Il a profité d’un symposium économique qui se tenait ce week-end à Aix-en-Provence pour rappeler que la BCE « fait beaucoup pour atténuer les conséquences économiques de la crise mais qu’elle ne peut pas la résoudre ».
« La crise trouve ses racines dans des problèmes structurels, elle nécessite donc des réponses structurelles […] comme l’abolition absolue des garanties consenties aux banques et aux emprunts souverains. »
▪ « Tout » oui… mais quoi exactement ?
Pour être encore plus clair, Jens Weidmann exige rien moins que l’éradication de l’aléa moral, concept équivalent au « put Fed » ou « put BCE ». Rappelons que ce principe postule que les banques centrales voleront au secours de banques systémiques en difficulté, quelles que soient les bêtises qu’elles aient commises… et à plus forte raison d’un émetteur de taille « super-systémique » comme un Etat.
Le président de la Buba dissipe toute ambiguïté en affirmant qu’il faut faire en sorte de rendre possible qu’un emprunt souverain fasse défaut sans menacer le système financier. Cette solution a été combattue par tous les moyens depuis 2010 (début de la crise grecque) car synonyme jusqu’à nouvel ordre d’une éviction de la Zone euro.
Un risque que Mario Draghi a voulu éteindre définitivement dans l’esprit des investisseurs en juillet 2012 par cette formule demeurée célèbre : « nous ferons tout pour sauver la Zone euro, et croyez-moi, cela devrait suffire ».
Ce que ce « tout » recouvre, le marché spécule là-dessus depuis un an… et pendant qu’il gamberge, il ne mord pas.
La Fed en revanche subit depuis deux mois, d’après le président de la Fed de Dallas Richard Fisher, le harcèlement des feral hogs — une variété de sanglier du Texas particulièrement mal embouché qui attaque toute créature lui semblant affaiblie.
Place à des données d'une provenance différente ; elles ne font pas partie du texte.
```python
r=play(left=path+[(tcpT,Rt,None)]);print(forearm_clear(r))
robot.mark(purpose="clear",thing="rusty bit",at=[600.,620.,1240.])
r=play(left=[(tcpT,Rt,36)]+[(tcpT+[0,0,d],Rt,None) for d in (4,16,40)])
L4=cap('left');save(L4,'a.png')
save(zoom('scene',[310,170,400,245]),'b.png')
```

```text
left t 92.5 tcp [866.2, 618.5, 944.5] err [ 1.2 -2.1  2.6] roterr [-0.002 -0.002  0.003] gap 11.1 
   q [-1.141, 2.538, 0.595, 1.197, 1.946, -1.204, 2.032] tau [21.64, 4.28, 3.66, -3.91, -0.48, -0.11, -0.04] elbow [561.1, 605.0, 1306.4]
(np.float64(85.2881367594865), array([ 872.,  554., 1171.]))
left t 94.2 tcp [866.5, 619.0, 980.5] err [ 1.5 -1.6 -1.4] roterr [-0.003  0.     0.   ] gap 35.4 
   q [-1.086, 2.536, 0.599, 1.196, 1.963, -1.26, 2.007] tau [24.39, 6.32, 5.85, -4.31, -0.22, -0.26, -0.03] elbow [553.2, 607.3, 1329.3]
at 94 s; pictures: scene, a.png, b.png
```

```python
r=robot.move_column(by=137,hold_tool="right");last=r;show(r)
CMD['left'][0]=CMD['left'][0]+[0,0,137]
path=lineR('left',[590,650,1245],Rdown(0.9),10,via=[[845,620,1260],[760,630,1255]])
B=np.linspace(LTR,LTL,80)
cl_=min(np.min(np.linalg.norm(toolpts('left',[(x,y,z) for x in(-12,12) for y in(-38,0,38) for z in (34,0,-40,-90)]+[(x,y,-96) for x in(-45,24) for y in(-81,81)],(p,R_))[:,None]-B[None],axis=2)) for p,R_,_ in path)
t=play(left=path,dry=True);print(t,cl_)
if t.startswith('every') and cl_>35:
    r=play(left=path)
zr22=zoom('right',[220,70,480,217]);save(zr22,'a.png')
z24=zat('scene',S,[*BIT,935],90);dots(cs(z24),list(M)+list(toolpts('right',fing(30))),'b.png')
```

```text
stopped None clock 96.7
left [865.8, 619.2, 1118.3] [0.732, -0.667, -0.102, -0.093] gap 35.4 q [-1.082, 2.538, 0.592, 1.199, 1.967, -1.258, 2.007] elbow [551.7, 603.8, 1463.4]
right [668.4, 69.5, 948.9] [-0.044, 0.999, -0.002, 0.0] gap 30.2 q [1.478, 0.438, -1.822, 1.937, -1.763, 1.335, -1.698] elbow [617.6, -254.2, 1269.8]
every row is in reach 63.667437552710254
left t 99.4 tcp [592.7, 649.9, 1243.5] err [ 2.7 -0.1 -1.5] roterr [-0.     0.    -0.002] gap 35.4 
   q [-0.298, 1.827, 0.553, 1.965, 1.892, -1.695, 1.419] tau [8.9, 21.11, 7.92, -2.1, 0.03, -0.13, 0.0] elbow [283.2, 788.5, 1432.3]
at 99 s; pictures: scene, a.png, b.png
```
Ce que nous ignorons, c’est si ces feral hogs ont l’oreille fine ou reçoivent les messages en provenance d’Europe depuis le fin fond de leur Texas… Si tel est le cas, la BCE a tout intérêt à disposer d’un stock de chevrotine de gros calibre en plus de son stock habituel de formules sémantiques dissuasives : les sangliers n’entendent rien à la littérature… ni au quantitative easing ou au tapering.